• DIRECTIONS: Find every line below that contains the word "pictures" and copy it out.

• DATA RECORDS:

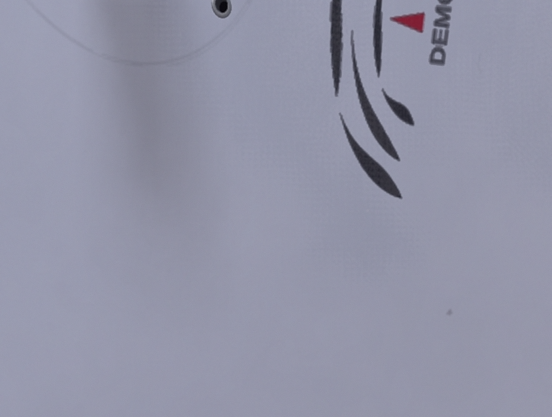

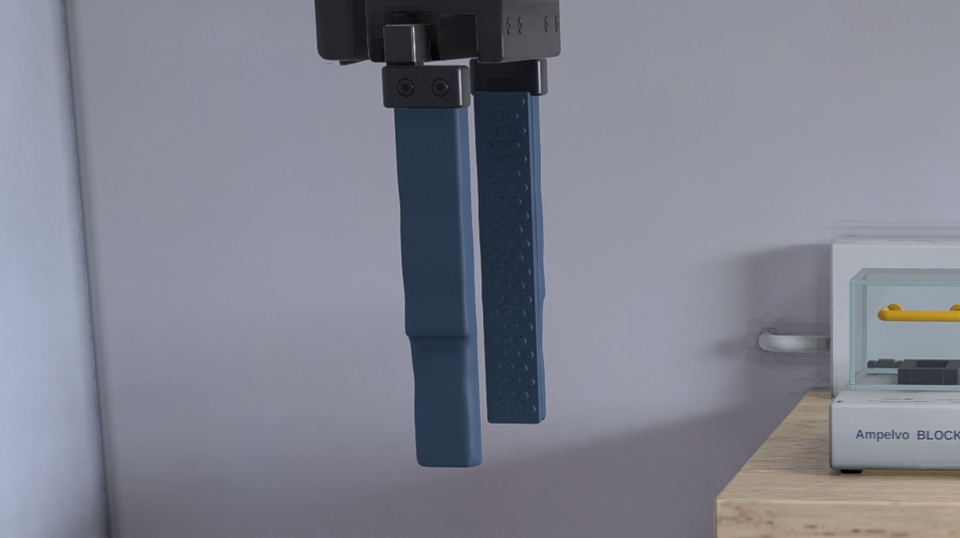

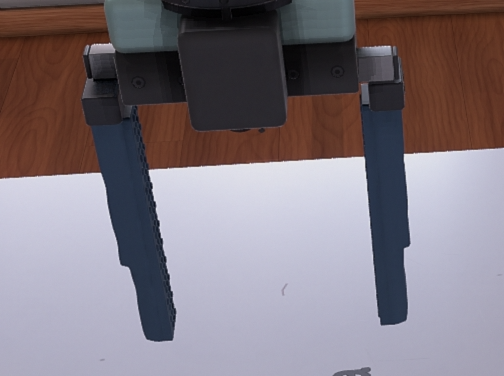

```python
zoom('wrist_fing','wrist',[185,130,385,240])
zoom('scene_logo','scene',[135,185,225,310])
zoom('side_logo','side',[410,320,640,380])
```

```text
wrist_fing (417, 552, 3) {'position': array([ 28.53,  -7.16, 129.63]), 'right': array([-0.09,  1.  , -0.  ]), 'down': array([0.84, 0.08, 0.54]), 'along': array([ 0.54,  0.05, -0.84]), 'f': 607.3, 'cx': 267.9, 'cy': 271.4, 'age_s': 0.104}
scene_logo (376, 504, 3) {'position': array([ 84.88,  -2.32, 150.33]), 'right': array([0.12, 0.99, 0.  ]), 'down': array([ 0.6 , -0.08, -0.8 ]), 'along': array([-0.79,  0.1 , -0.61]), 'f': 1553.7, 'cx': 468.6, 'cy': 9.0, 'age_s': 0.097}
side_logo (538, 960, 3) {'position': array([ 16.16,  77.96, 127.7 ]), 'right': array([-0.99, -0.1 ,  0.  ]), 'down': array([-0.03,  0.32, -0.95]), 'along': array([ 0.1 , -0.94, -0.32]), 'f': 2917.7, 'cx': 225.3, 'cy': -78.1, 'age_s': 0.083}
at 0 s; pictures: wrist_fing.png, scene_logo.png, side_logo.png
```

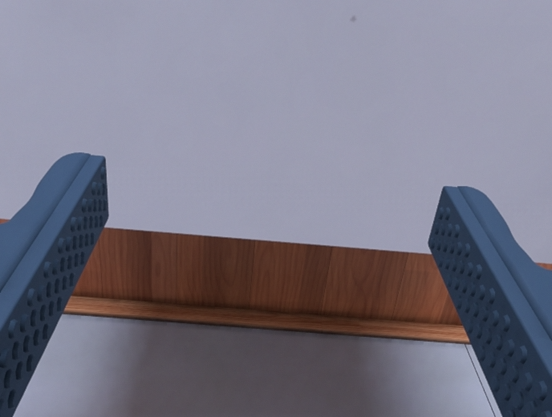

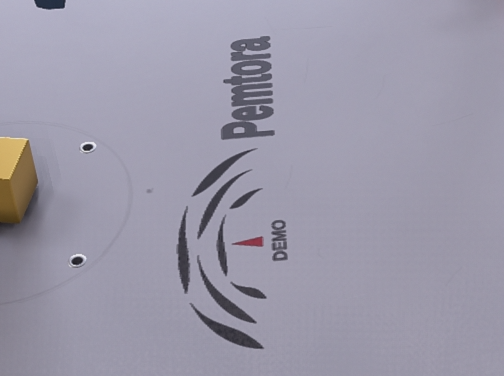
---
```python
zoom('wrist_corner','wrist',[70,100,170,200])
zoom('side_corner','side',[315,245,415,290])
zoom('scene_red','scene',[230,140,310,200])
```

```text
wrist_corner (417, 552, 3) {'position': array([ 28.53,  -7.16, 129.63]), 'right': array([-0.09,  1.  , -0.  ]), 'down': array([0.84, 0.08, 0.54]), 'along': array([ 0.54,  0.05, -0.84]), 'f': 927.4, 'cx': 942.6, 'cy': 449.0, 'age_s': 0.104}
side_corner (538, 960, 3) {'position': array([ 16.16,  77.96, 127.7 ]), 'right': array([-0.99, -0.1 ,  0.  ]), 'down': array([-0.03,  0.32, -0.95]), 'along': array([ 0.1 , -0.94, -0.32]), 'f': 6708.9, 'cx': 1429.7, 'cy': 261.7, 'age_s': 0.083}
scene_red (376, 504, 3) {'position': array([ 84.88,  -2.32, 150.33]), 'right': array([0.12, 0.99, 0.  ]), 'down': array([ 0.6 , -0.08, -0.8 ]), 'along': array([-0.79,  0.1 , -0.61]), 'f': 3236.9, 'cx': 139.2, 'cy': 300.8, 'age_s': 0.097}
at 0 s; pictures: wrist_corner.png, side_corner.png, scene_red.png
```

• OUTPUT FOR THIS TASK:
at 0 s; pictures: wrist_fing.png, scene_logo.png, side_logo.png
at 0 s; pictures: wrist_corner.png, side_corner.png, scene_red.png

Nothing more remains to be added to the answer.